Cet axe Rouen-Reims, qui traverse le département de l'Aisne, est éminemment structurant pour ce département, mais aussi pour les villes réunies au sein de l'Association pour le développement de l'espace métropolitain G10. Or, il s'avère que cet équipement n'est plus du tout dimensionné pour pouvoir soutenir, comme il devrait le faire, le développement des territoires traversés. Très fréquenté, et en particulier par des poids lourds, cela fait près de 30 ans que les élus de tous bords demandent la modernisation de cette nationale : la dangerosité de cette route étant principalement liée à la présence de nombreux carrefours. Pour ce faire, et urgemment étant donné le taux élevé d'accidentologie, son classement prioritaire dans les deux futurs programmes de développement et de modernisation des itinéraires (PDMI) Picard et Champardennais, l'inscription de crédits pour les études d'avant-projet sommaire (APS) sur le tronçon Soissons-Reims, aussi et surtout, des travaux de sécurisation autour de certaines communes, dont celle de Fismes, sont demandés.
Le milieu rural a besoin d'infrastructures modernes, qui conditionnent non seulement le désenclavement et le développement économique maîtrisé des territoires concernés, mais aussi la sécurité des usagers.

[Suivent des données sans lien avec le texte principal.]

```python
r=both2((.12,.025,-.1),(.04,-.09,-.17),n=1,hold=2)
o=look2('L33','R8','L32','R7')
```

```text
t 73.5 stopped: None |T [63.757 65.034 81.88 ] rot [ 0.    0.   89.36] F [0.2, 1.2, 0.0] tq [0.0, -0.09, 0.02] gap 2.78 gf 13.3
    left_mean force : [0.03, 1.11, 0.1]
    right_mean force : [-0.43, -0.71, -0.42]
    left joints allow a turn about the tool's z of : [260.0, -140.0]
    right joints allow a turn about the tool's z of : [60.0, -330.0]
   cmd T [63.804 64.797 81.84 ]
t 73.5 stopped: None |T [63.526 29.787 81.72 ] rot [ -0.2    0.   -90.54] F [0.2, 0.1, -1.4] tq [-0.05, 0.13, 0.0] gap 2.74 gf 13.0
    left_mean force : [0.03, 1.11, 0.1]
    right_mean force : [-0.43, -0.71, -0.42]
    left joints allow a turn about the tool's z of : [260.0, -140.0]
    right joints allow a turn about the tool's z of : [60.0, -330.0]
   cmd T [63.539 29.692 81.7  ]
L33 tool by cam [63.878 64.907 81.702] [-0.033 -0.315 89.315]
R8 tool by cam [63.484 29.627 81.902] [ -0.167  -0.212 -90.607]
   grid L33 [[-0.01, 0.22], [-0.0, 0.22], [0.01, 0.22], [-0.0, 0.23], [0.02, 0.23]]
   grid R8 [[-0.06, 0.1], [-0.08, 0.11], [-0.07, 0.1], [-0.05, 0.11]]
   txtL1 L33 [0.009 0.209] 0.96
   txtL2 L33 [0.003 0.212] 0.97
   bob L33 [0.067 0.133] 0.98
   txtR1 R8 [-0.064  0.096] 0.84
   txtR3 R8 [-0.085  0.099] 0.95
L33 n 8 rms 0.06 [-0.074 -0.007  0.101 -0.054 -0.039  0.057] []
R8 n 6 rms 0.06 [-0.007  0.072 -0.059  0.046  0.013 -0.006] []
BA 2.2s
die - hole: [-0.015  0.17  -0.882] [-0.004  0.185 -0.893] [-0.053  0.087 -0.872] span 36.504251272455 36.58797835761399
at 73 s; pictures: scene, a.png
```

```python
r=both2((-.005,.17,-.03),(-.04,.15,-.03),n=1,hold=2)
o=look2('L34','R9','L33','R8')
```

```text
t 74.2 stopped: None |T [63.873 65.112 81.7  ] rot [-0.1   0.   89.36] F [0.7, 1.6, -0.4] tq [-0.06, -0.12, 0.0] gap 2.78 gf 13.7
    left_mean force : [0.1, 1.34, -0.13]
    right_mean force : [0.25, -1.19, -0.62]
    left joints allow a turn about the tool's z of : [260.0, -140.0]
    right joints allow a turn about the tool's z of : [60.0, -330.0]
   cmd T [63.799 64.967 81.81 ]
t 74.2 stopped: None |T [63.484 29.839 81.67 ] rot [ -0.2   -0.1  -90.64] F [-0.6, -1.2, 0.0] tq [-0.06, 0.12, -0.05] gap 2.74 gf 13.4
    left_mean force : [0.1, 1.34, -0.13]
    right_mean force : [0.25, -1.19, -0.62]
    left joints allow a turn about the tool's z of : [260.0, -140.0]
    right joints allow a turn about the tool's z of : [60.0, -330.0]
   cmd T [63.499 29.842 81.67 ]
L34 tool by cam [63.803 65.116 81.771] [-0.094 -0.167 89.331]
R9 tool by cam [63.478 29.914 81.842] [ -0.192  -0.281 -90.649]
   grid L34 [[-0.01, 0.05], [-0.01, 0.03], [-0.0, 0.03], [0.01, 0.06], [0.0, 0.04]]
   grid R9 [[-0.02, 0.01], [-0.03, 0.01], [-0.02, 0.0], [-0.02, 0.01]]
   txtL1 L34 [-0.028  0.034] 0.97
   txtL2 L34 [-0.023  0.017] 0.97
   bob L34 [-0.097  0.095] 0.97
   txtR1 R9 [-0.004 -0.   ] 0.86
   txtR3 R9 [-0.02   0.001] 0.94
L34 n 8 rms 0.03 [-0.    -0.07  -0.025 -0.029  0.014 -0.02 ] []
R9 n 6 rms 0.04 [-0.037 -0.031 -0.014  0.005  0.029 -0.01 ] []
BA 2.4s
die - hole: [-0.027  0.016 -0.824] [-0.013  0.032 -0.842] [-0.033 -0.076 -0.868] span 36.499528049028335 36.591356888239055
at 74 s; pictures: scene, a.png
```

Réponse du Ministère chargé des transports

publiée dans le JO Sénat du 17/05/2012 - page 1288

La multiplicité des priorités régionales tant en Picardie qu'en Champagne-Ardenne, les contraintes budgétaires régissant l'exercice et les difficultés à obtenir des cofinancements de la part des collectivités territoriales ont rendu délicate l'élaboration des programmes de développement et de modernisation des itinéraires routiers (PDMI) de ces régions. Des arbitrages difficiles ont été nécessaires et des opérations ont notamment dû être repoussées à une prochaine génération de PDMI. Dans ce contexte contraint, les efforts de l'État dans ces régions se sont portés sur l'autoroute A304, la déviation de Chépy ainsi que sur l'échangeur de Cormontreuil entre les autoroutes A4 et A34 en Champagne-Ardenne, sur la RN 2 entre Soissons et l'A104 et sur la déviation de Compiègne en Picardie. Aussi, aucune opération relative à l'aménagement de la RN 31 entre Soissons et Reims n'a pu être retenue. Toutefois, l'État est conscient de l'importance de la RN 31 pour la desserte des territoires qu'elle irrigue et de l'intérêt de poursuivre son aménagement pour répondre aux besoins de ces territoires et de leurs populations. C'est la raison pour laquelle l'aménagement de la section entre Soissons et Reims sera examiné avec attention dans le cadre de la préparation de la prochaine génération de PDMI. Au regard des données disponibles et des besoins à ce jour, cet aménagement devra sans doute privilégier l'amélioration de l'existant plutôt que la réalisation de sections en tracé neuf. En tout état de cause, la volonté des collectivités territoriales de s'associer à l'État pour financer l'aménagement de cet axe sera incontestablement, le moment venu, un facteur important pour que celui-ci figure en bonne place dans la liste des opérations retenues.